When the Home Affairs Select Committee conducted an inquiry into the Representation of the People Acts, Craig (through his company) submitted a memorandum calling for an increased deposit, prohibition of multiple registration, and prevention of candidates changing their names to ones similar to those of other candidates. He also pressed for Returning Officers to be compelled to send the official result of every Parliamentary election to the Clerk of the Crown.

== Conservative split ==
At the West Sussex County Council election in 1981, Craig was elected as a Conservative councillor in Chichester West division, while his wife Phyllis won Chichester South division. He had been the Chairman of the Chichester City branch of Chichester Conservative Association for many years, but at a stormy meeting on 1 March 1982 he was voted out of office. When he spoke in support of his re-election, Craig had noted the presence of many unfamiliar faces and declared "I will oppose wets and Left Wing infiltrators who would like to destroy this great party from within". In November 1981 the Association had adopted a new policy under which it refused to pay election expenses for sitting councillors, although new candidates would be funded. Craig and the other sitting councillors considered this amounted to deselection and formed the 'Association of Conservative Councillors' which would raise funds for their election expenses.
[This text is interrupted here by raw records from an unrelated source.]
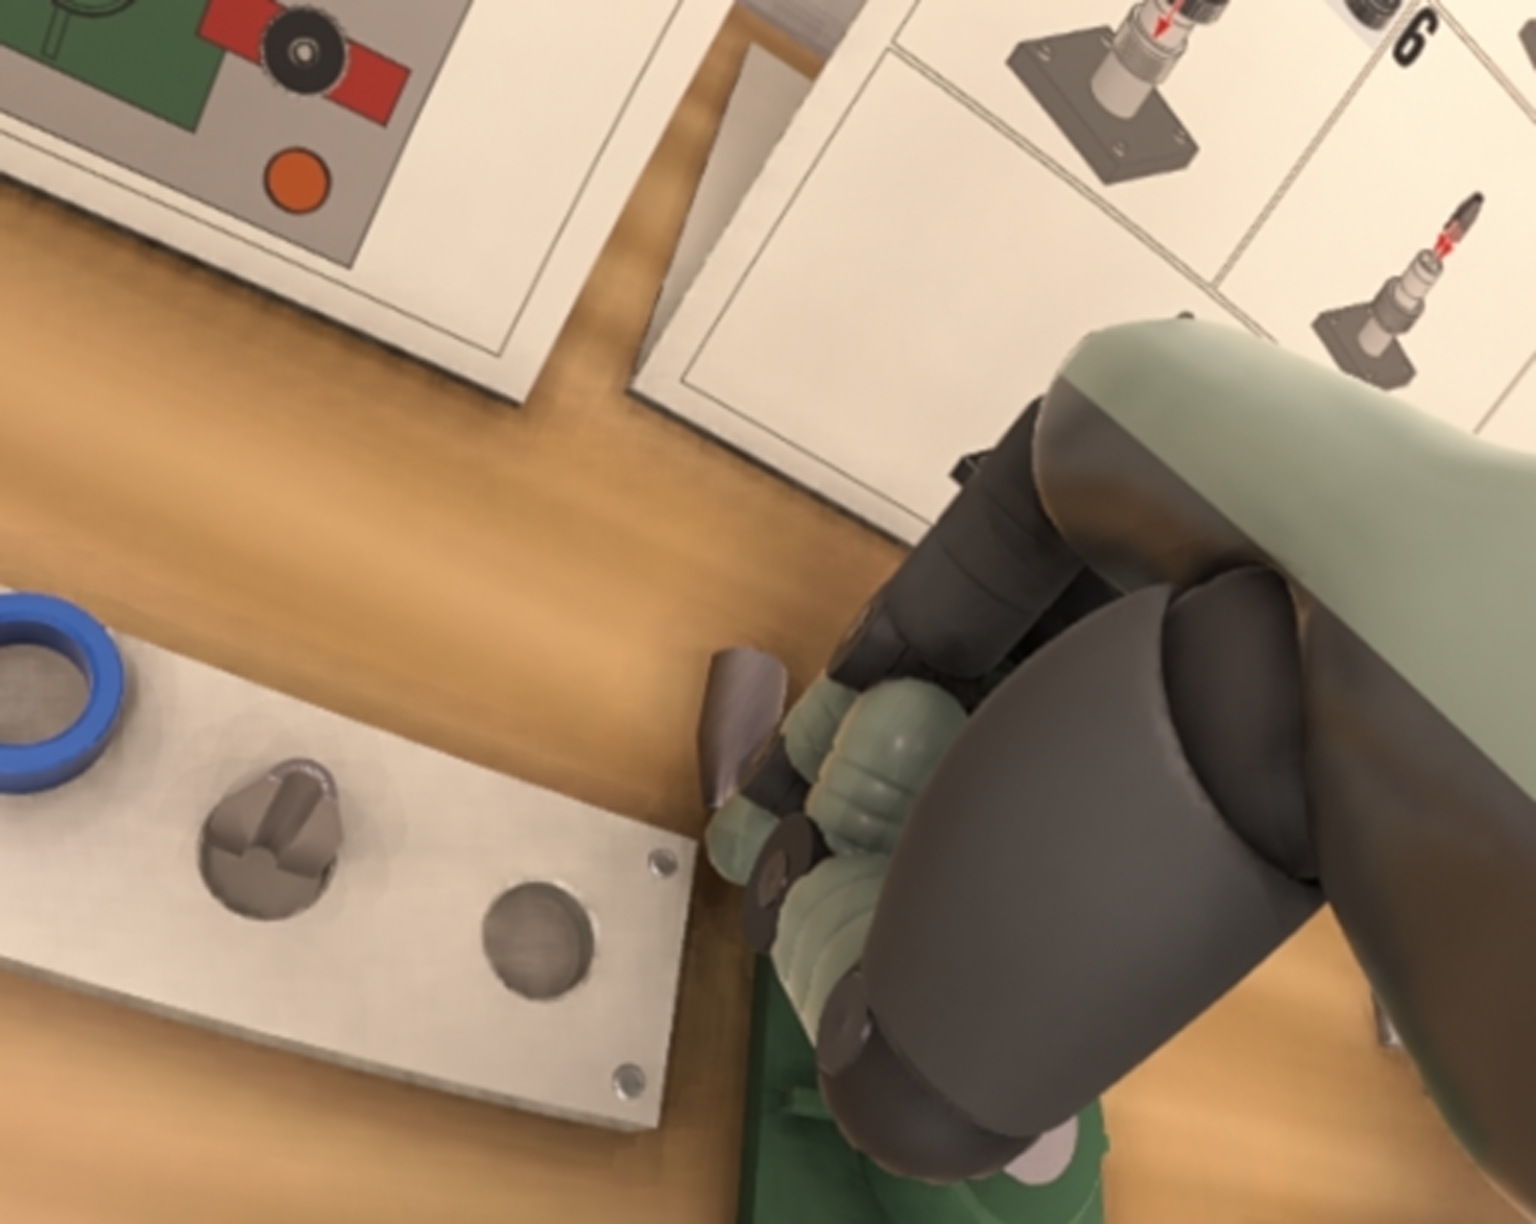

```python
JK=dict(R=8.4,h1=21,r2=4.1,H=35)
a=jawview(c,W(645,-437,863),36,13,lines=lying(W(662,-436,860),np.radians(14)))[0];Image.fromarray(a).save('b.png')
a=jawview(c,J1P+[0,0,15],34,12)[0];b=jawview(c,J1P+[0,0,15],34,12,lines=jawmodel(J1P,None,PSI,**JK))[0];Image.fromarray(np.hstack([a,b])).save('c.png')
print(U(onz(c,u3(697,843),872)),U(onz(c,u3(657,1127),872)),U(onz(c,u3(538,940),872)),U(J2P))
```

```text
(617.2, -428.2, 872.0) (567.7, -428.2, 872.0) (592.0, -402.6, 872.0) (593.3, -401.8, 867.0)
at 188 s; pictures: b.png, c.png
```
The Association of Conservative Councillors chose Craig as its election agent and declared its intention to nominate candidates against those of the Conservative Association. The resignation of a Liberal councillor led to a by-election for Chichester District Council in Chichester West ward in June 1982; Phyllis Craig was nominated in opposition to the official Conservative. The Liberal candidate held the seat with a majority of 149, with Phyllis Craig receiving 250 votes. It was widely perceived that her intervention had led to the Liberals winning a seat which otherwise would have been Conservative. Craig and his wife had their annual subscriptions returned by the Conservative Association in January 1983, which he denounced as "a back-door method of expulsion" and "a very nasty way of getting rid of someone."

Craig and his wife stood as Independent Conservative candidates for Chichester District Council in the 1983 council elections, but were not successful. He did not stand for re-election to the County Council in 1985 when his term ended. He later became a member of Chichester and Bognor Regis Samaritans.

== Suicide ==
Fred and Phyllis Craig separated in January 1988, placing the future of his business in jeopardy. The news was considered so important that the House of Commons Library issued a note to alert journalists to it. Craig sold his publishing business to Dartmouth Publishing, which later became part of Ashgate Publishing; he retained editorial control. He could not come to terms with living on his own, and attempted suicide in 1988 by taking an overdose of pills; the dedication of "Britain Votes 4" written in May 1988 records his thanks to family and friends as well as medical staff. However over the Easter holiday in 1989 he was found dead in his car having run a pipe from the exhaust. The cause of death was certified as carbon monoxide poisoning and the coroner returned a verdict of suicide as "from the circumstances and from the notes which have been left, I have no doubt he intended the result of what he did".

After his death, his papers were given to Professors Colin Rallings and Michael Thrasher of the University of Plymouth.

== Bibliography ==

As can be seen from the above list, Craig's chronological reference works on British elections, long considered definitive in their accuracy, are spread over five volumes, covering the years 1832–85, 1885–1918, 1918–49, 1950–73 and 1974–83.